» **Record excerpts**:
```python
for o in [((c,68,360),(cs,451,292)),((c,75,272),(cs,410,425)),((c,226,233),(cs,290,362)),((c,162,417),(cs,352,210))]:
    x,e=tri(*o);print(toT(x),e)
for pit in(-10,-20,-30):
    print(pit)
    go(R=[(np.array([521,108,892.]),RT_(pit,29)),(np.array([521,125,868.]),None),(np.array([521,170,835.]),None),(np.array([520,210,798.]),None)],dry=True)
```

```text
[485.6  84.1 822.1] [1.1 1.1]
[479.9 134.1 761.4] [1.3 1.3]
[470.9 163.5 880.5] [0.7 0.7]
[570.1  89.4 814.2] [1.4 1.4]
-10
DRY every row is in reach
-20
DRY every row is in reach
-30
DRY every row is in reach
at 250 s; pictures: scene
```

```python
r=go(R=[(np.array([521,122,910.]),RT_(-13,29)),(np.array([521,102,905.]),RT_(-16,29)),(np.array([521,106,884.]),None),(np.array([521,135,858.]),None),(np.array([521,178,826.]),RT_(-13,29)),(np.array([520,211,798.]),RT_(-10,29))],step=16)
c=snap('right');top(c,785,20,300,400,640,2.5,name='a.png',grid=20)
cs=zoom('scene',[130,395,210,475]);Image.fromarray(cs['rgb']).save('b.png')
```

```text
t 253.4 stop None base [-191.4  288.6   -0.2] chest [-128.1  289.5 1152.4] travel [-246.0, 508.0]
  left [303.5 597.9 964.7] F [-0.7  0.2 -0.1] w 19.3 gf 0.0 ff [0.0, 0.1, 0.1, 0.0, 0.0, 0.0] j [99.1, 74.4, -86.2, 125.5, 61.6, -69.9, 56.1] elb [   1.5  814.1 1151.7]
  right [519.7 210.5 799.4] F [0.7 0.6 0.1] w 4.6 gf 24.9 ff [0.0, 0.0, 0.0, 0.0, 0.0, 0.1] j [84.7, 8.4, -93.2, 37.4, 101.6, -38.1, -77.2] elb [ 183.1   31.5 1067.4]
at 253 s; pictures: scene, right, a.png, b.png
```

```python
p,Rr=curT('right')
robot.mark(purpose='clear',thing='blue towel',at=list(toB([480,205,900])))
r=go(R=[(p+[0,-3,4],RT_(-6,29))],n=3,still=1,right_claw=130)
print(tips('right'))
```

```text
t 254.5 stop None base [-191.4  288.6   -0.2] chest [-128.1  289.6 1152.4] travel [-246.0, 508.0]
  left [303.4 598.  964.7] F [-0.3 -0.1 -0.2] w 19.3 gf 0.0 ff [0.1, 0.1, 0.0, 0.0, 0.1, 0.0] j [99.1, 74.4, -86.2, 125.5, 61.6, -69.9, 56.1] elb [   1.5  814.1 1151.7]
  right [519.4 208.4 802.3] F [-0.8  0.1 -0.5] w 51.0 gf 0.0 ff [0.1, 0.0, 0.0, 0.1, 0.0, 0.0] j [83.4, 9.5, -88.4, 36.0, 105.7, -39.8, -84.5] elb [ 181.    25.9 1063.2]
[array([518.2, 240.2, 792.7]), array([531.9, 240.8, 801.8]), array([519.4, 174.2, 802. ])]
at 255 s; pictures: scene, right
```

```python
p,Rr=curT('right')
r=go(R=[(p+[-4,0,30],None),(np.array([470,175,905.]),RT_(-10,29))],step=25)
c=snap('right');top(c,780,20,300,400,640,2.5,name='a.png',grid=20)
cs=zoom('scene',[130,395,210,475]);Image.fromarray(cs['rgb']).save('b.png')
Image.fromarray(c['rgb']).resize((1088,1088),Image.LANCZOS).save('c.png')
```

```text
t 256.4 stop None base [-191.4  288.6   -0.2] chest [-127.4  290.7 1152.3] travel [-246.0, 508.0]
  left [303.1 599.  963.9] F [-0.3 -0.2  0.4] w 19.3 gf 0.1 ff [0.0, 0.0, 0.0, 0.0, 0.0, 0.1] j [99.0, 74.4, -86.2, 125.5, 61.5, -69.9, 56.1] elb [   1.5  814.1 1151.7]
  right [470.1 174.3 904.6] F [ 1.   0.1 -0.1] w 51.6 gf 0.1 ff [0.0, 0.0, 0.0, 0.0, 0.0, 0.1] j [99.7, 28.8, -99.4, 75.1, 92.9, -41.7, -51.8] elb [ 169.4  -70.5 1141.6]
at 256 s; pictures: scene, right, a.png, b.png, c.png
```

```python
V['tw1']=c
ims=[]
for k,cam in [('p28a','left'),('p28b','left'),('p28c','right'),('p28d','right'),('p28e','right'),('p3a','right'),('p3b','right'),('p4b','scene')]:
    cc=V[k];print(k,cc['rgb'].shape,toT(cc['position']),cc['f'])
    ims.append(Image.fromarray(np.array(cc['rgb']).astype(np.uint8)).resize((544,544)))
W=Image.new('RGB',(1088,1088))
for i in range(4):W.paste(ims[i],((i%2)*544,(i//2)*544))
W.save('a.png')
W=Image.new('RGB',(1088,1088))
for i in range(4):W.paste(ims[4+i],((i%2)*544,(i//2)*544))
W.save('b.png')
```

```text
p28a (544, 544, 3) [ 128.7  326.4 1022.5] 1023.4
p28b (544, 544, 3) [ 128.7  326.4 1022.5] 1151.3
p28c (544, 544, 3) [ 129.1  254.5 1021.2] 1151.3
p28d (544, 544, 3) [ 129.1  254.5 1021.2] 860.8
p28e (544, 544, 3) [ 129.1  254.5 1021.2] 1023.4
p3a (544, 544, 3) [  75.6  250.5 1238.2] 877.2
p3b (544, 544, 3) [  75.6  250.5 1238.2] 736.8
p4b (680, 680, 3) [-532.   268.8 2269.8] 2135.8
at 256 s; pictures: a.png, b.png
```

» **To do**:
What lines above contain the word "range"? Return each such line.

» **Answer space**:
for i in range(4):W.paste(ims[i],((i%2)*544,(i//2)*544))
for i in range(4):W.paste(ims[4+i],((i%2)*544,(i//2)*544))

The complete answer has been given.